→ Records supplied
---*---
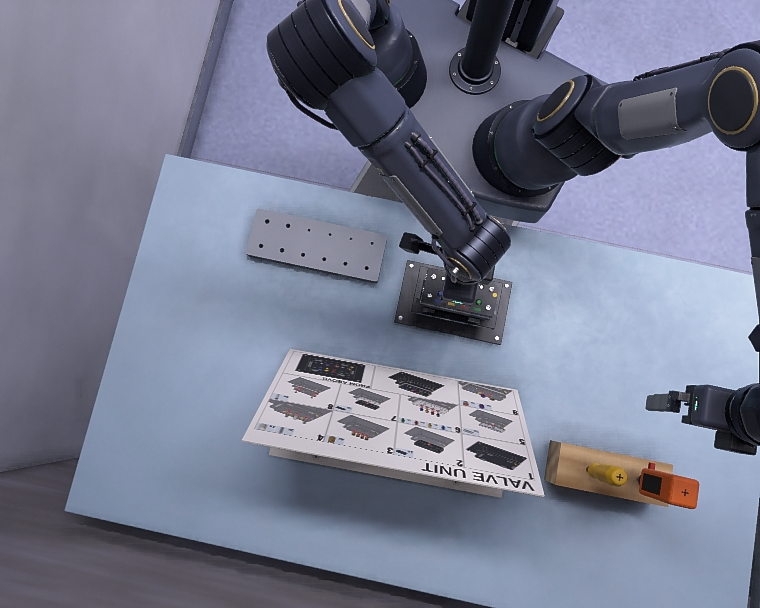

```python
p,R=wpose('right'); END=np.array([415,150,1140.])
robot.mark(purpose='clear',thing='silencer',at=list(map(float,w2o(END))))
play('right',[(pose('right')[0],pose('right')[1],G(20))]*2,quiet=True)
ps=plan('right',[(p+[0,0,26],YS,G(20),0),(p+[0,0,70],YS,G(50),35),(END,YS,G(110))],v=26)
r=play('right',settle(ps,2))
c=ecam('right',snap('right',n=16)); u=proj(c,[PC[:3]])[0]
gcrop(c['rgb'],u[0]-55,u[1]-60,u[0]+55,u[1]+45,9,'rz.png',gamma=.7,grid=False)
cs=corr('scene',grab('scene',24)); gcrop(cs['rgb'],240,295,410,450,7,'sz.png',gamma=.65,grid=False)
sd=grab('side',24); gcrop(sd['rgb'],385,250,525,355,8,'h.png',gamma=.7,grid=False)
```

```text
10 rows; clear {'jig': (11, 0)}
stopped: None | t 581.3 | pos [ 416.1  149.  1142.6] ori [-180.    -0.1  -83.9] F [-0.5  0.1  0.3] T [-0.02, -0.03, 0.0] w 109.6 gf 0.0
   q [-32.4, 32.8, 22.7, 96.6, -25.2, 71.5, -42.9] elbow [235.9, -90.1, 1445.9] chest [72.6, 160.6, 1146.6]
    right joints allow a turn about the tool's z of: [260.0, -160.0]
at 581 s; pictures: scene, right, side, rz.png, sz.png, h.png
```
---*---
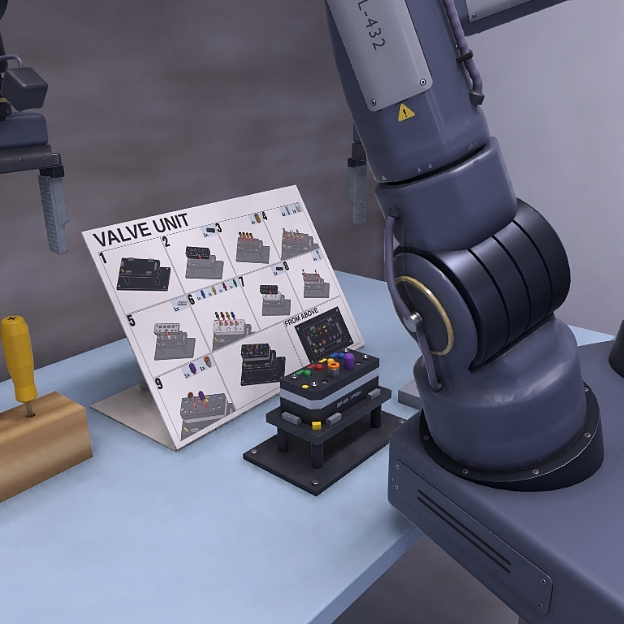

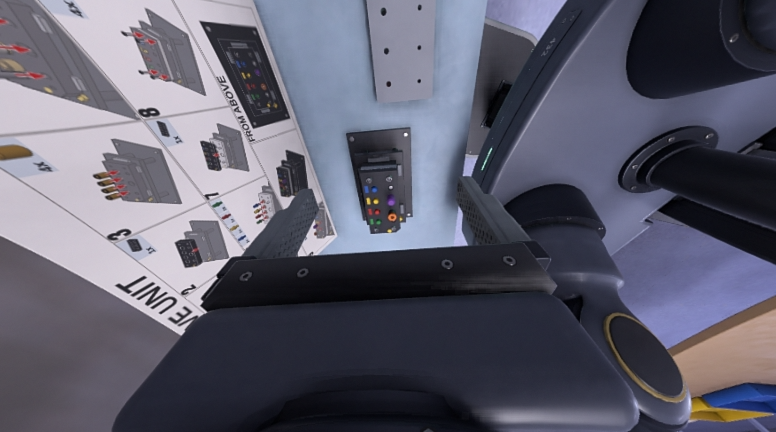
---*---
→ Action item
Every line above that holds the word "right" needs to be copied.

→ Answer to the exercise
p,R=wpose('right'); END=np.array([415,150,1140.])
play('right',[(pose('right')[0],pose('right')[1],G(20))]*2,quiet=True)
ps=plan('right',[(p+[0,0,26],YS,G(20),0),(p+[0,0,70],YS,G(50),35),(END,YS,G(110))],v=26)
r=play('right',settle(ps,2))
c=ecam('right',snap('right',n=16)); u=proj(c,[PC[:3]])[0]
    right joints allow a turn about the tool's z of: [260.0, -160.0]
at 581 s; pictures: scene, right, side, rz.png, sz.png, h.png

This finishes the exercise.